Your ISP provides the list of newsgroups, at least Earthlink.net does.

After that, either OE6 or ThunderBird will work.

Lew

Reply to
Lew Hodgett

Oh please Fred, you know what I meant. As far as Wilson having revealed her name, there are numerous sources that indicate in years prior to this silly hoopla the he mentioned his wife worked for the CIA.

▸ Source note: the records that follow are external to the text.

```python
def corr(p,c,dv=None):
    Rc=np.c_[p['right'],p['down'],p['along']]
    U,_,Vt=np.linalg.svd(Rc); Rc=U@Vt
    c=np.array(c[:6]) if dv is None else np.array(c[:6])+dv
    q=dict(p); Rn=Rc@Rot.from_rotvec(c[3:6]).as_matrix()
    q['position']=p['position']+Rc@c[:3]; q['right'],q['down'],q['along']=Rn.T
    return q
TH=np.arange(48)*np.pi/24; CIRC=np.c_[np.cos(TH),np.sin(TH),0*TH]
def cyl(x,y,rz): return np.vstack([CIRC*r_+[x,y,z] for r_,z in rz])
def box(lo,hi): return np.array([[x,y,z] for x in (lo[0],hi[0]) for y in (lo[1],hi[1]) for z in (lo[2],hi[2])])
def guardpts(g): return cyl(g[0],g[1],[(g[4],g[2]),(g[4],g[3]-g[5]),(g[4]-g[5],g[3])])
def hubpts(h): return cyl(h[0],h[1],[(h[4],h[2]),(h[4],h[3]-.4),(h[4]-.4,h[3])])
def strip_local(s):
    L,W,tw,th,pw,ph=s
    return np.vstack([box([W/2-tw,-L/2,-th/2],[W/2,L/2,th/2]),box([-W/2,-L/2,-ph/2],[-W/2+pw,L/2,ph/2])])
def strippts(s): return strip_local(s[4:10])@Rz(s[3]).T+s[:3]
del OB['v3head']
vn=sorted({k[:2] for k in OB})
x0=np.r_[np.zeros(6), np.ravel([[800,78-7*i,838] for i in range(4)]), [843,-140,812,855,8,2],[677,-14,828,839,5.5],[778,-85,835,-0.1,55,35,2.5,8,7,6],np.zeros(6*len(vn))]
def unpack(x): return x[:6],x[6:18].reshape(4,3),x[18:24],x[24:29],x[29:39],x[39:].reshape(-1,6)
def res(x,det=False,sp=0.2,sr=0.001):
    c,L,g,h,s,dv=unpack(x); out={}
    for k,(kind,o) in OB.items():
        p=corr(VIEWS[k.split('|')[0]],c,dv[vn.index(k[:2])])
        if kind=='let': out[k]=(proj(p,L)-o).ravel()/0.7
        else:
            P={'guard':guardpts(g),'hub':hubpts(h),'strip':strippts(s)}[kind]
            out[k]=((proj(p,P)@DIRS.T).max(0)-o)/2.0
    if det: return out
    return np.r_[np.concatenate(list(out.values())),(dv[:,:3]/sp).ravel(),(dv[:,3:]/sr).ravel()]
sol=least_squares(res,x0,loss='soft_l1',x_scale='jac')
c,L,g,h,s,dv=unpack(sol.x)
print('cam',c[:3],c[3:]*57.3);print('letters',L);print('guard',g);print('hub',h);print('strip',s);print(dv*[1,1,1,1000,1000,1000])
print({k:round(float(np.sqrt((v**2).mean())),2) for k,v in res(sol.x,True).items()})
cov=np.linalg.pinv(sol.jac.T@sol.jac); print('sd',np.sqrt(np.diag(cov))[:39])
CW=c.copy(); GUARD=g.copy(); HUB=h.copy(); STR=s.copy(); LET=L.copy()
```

Oh, let's try this. A pretty-much unknown guy by the name of Joe Wilson gets sent to Niger to "investigate" the sale of yellow-cake uranium to Iraq, comes back and says, nope, no yellow cake sales in Niger. Now, aside from the fact that his investigation was as thorough as the old skit, "nope, no vikings here, we're just simple farmers, the huts were on fire and cows wandering the streets when we got here", he had an agenda and used this trip to promote it. When he was asked who sent him, he made the statement that he was sent directly at the behest of Dick Cheney. Cheney's office indicates they had nothing to do with sending him. Don't you think that a comment saying, well, his wife is an employee of the CIA in the same division that would investigate this kind of thing and it appears that

*she* recommended him for this trip might be just a tiny bit relevant to the overall story here?

Love your debating technique Fred. You get shown where you're wrong and throw out another, "well, what about ...?". I'm not playing that game.

I don't know Fred, why don't you ask the people in the State Department and CIA who hate the Bush administration and have been overtly and covertly undermining the administration for the past 7 years? Why are you so offended by this so-called security violation that wasn't while not addressing my original question regarding why it was seemingly OK to leak little things like the fact we were monitoring Al Quaeda satellite phone conversations in Afghanistan or tracking money through international banks? Little things that *really* caused the loss of serious national security secrets and most likely have contributed to real soldiers' deaths, yet the Valerie Plame "case" was worthy of an inquisition?

What the @#$% difference does that make?